Lições inacabadas de uma década perdida
Revisitar o colapso desse 15 de Setembro de 2008 é principalmente útil para nos darmos conta de como o mundo permanece volátil.
Dossier sobre os dez anos da queda do Lehman Brothers:
- No mundo pós-Lehman, nem tudo deixou de ser como dantes
- Teixeira dos Santos: “O que foi conseguido nas finanças públicas não se pode perder”
- Teixeira dos Santos: falência do Lehman Brothers foi o “gatilho” que fez tudo “cair completamente”
- Uma nova crise não está ao virar da esquina
- João Moreira Rato: “Portugal ainda está em risco caso a economia mundial sofra um abrandamento substancial”
- Ricardo Cabral: “Não julgo que nova crise financeira internacional esteja ao virar da esquina”
- Rui Bárbara: “Há sempre algum economista a prever crises”
No dia em que o Lehman Brothers ruiu, o mundo tremeu com o pavor de uma nova grande depressão. O pior dos cenários não aconteceu muito por causa dos rios de dinheiro que as grandes potências puseram a circular (o famoso quantitative easing), mas o susto foi suficiente para que procurassem as causas profundas da crise e remédios para evitar a sua repetição.
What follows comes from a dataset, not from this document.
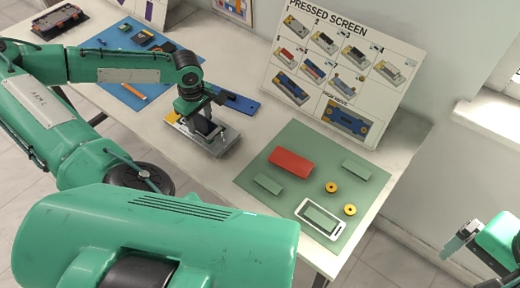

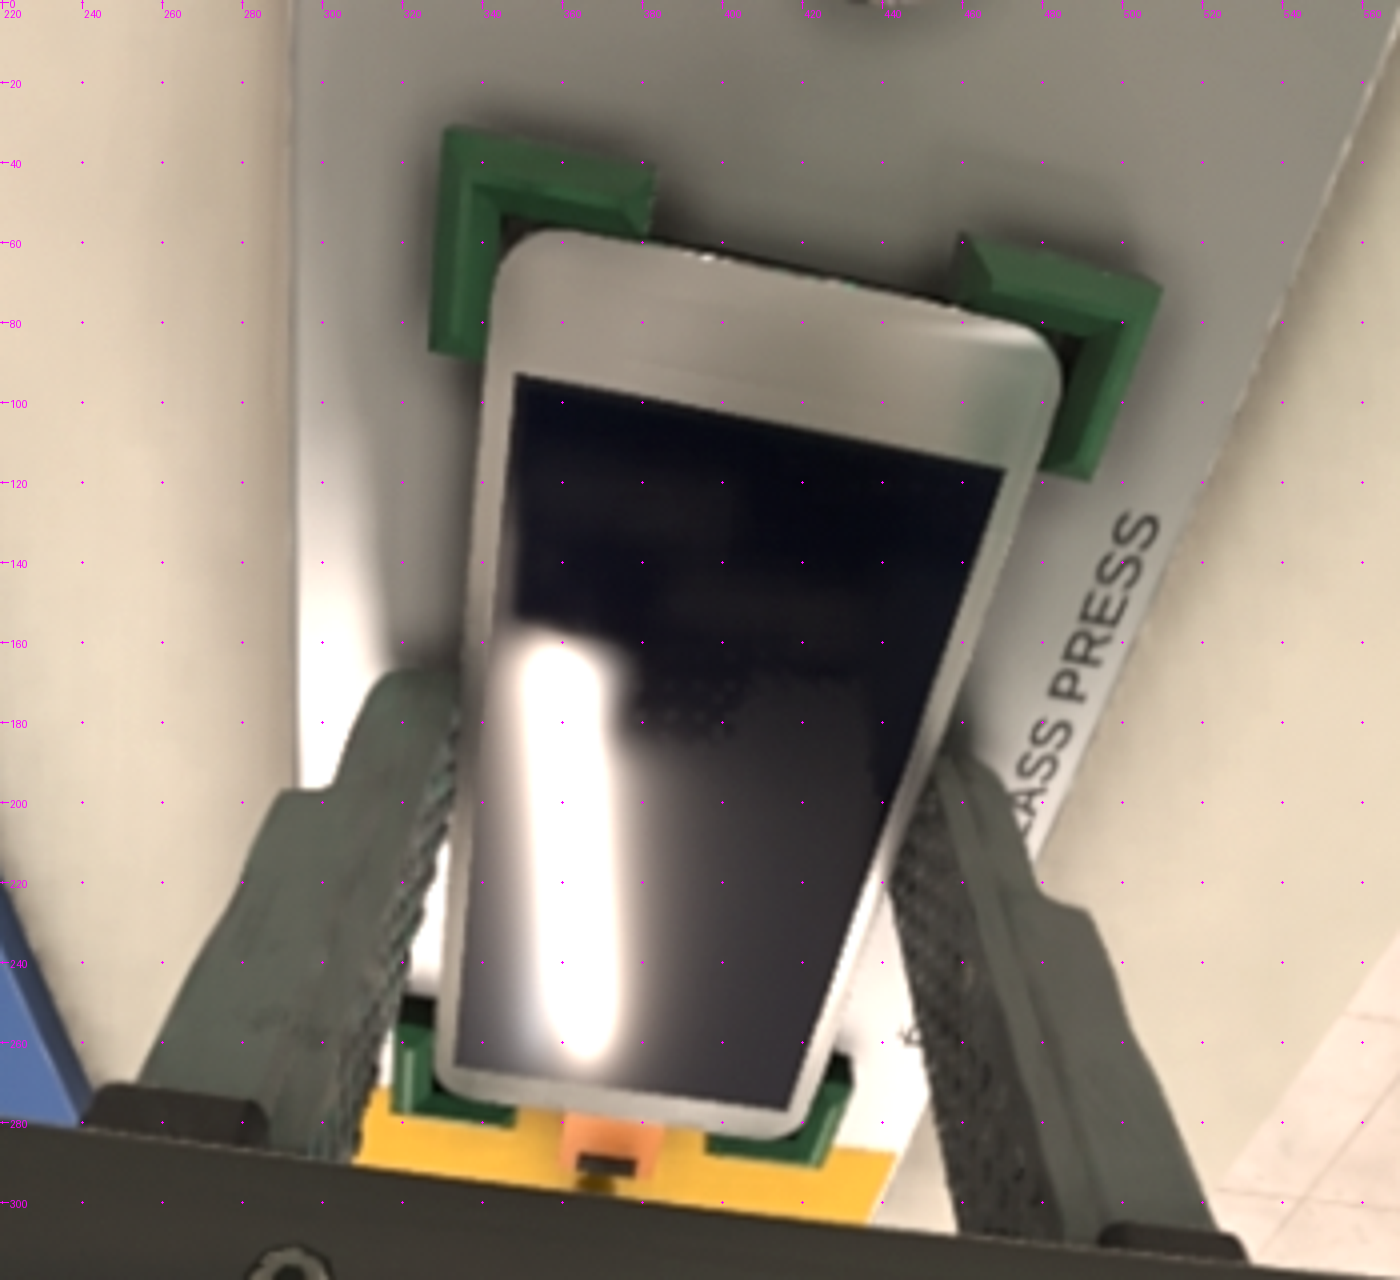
A primeira lição inacabada da crise aconteceu aqui: esse esforço foi em vão. O capitalismo global não remendou os problemas estruturais que rebentaram com o Lehman Brothers.
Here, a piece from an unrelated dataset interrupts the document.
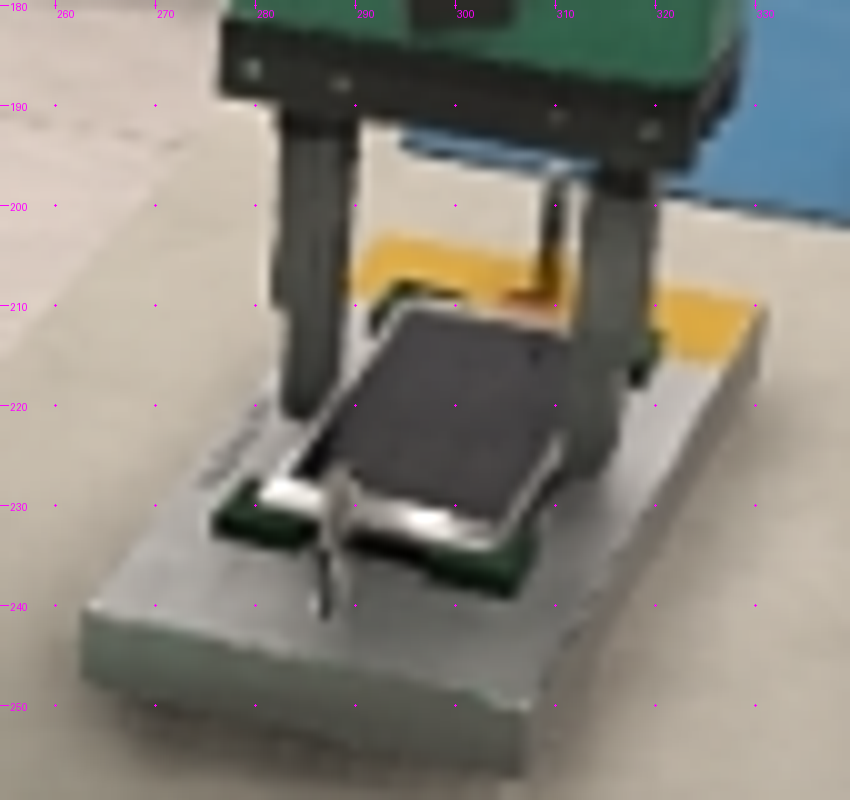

Se uma crise como a de 1929 acelerou a emergência de regimes iliberais, permitiu também o desenvolvimento de ideias alternativas que no pós-II Guerra Mundial inauguraram o mais longo e harmonioso período dos Gloriosos 30 anos na Europa e nos Estados Unidos. O abalo provocado pelo colapso do Lehman Brothers não teve os mesmos méritos, nem se vislumbram sinais de que possa vir a ter. A segunda lição inacabada é que o capitalismo não foi capaz de redistribuir riqueza e de promover sociedades coesas como a América da great society ou a Europa do Estado- providência. As revoltas das classes remediadas que se reflectiram na eleição de Trump ou no “Brexit” são a prova de que o actual capitalismo deixou de ser, como outrora, um modelo que só prospera com a democracia liberal.
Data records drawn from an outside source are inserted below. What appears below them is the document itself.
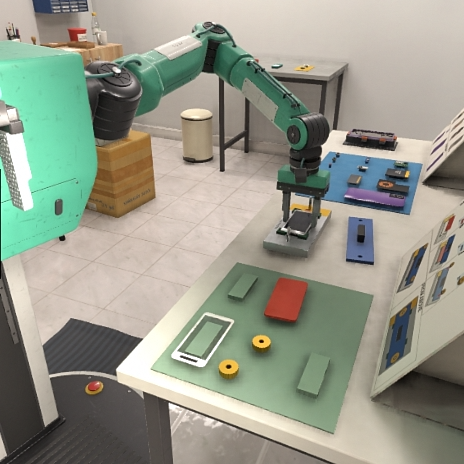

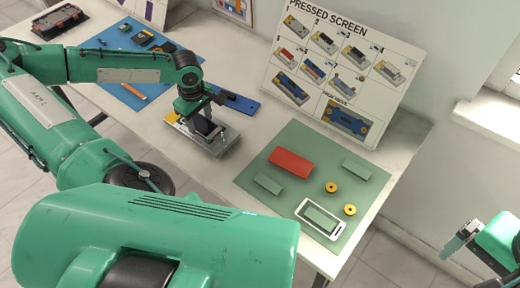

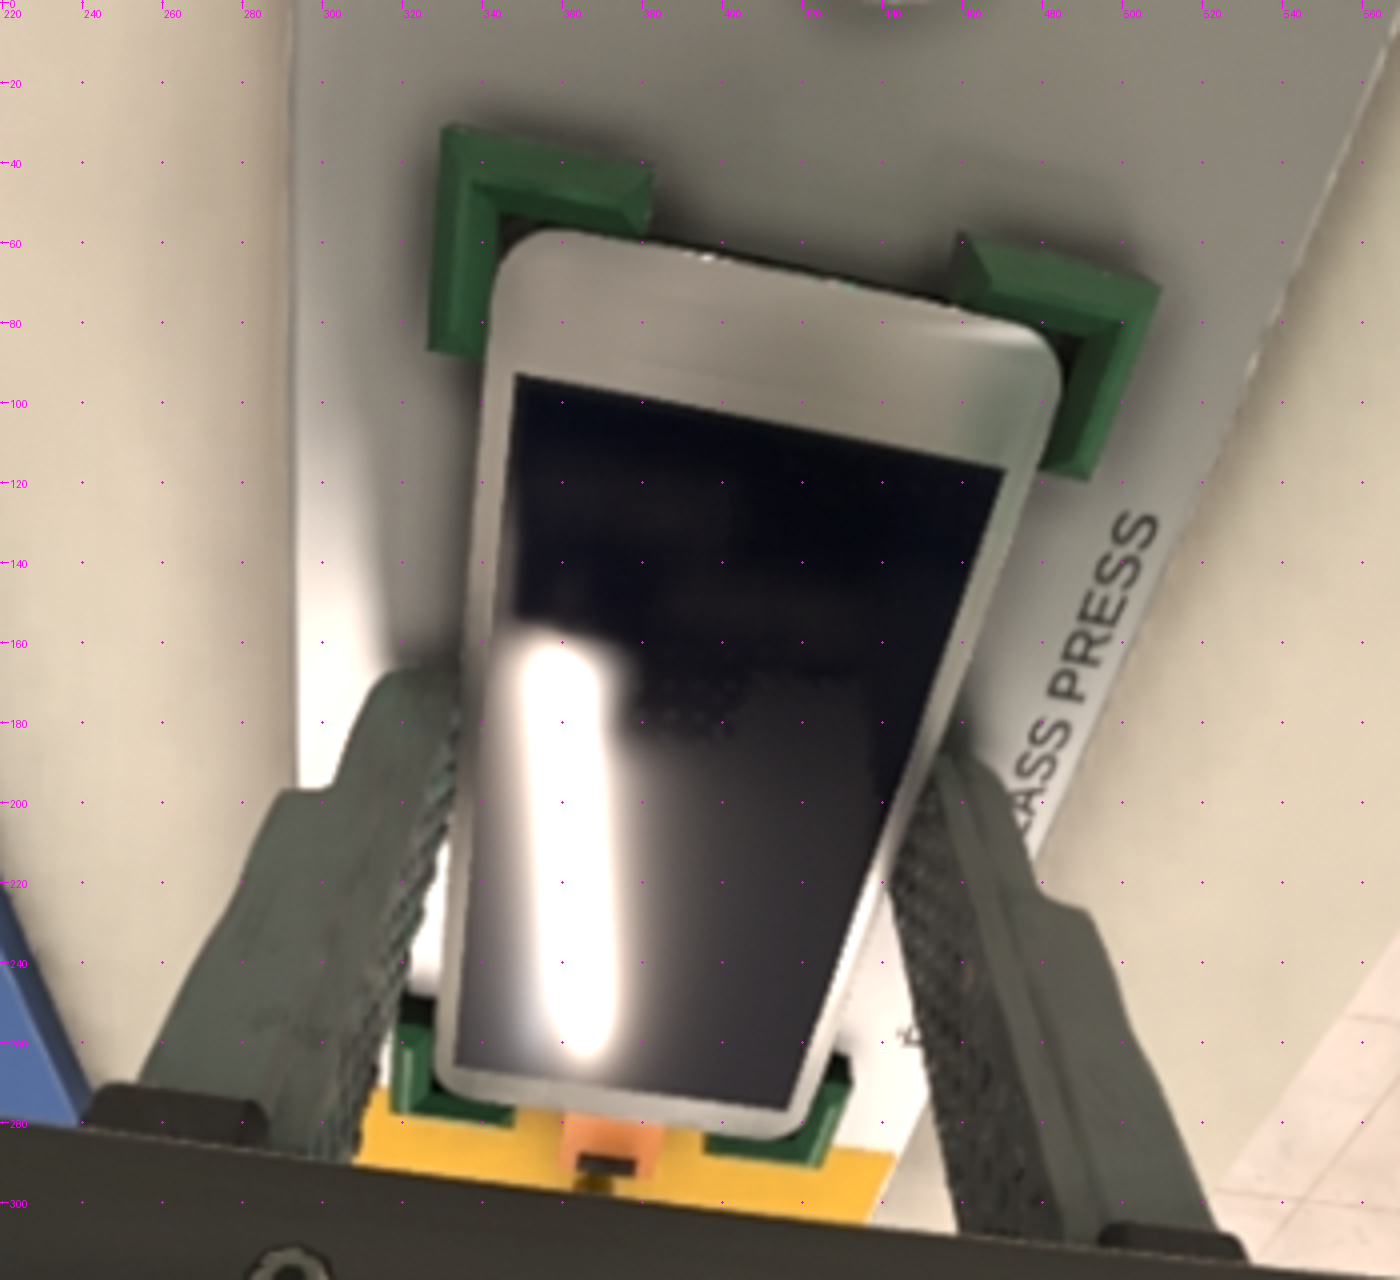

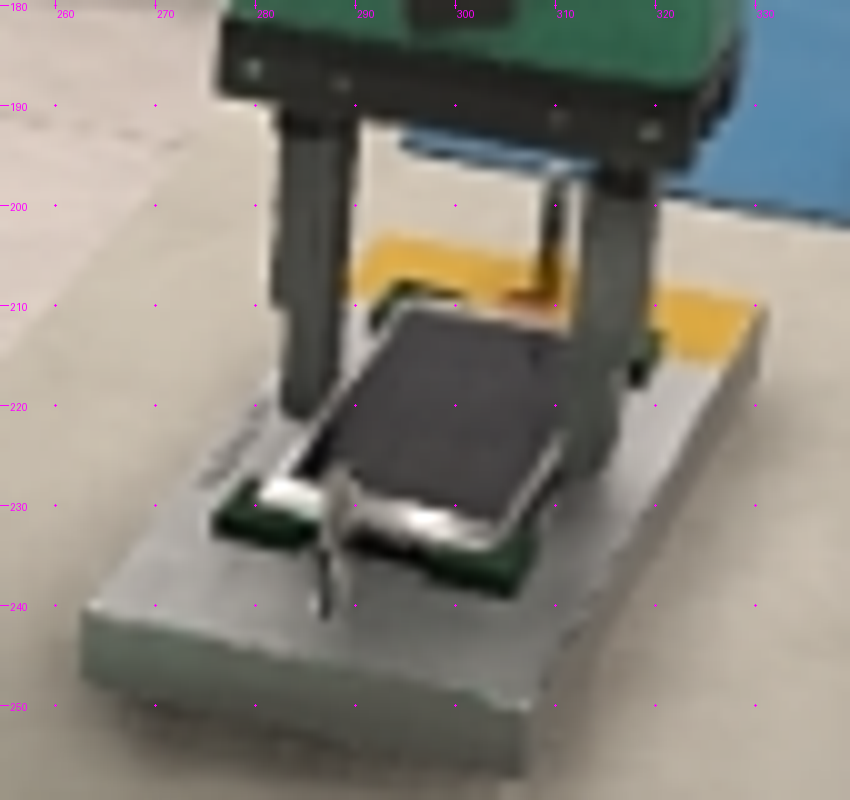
Em Portugal, a crise do Lehman Brothers foi a abobada simbólica de uma década de crescimento baixo e de endividamento. Um pequeno abalo bastou para que toda a construção ruísse e o país ficasse à mercê dos credores. A crise do euro impôs um processo brutal de ajustamento ao qual os portugueses resistiram com admirável estoicismo. Vencida a crise, há quem mostre não ter aprendido nada e insista em reduzir o debate sobre o futuro à distribuição das fatias do Orçamento do Estado. Terceira lição inacabada: ainda há em Portugal quem acredite que os banquetes do presente não se pagam no futuro.
Vista em perspectiva, a década perdida do pós-Lehman Brothers não providenciou o que outras crises providenciaram na História: mudanças, correcções de rumo, novas perspectivas e esperanças. Revisitar o colapso desse 15 de Setembro de 2008 é principalmente útil para nos darmos conta de como o mundo permanece volátil. O fantasma dos irmãos Lehman continua por aí.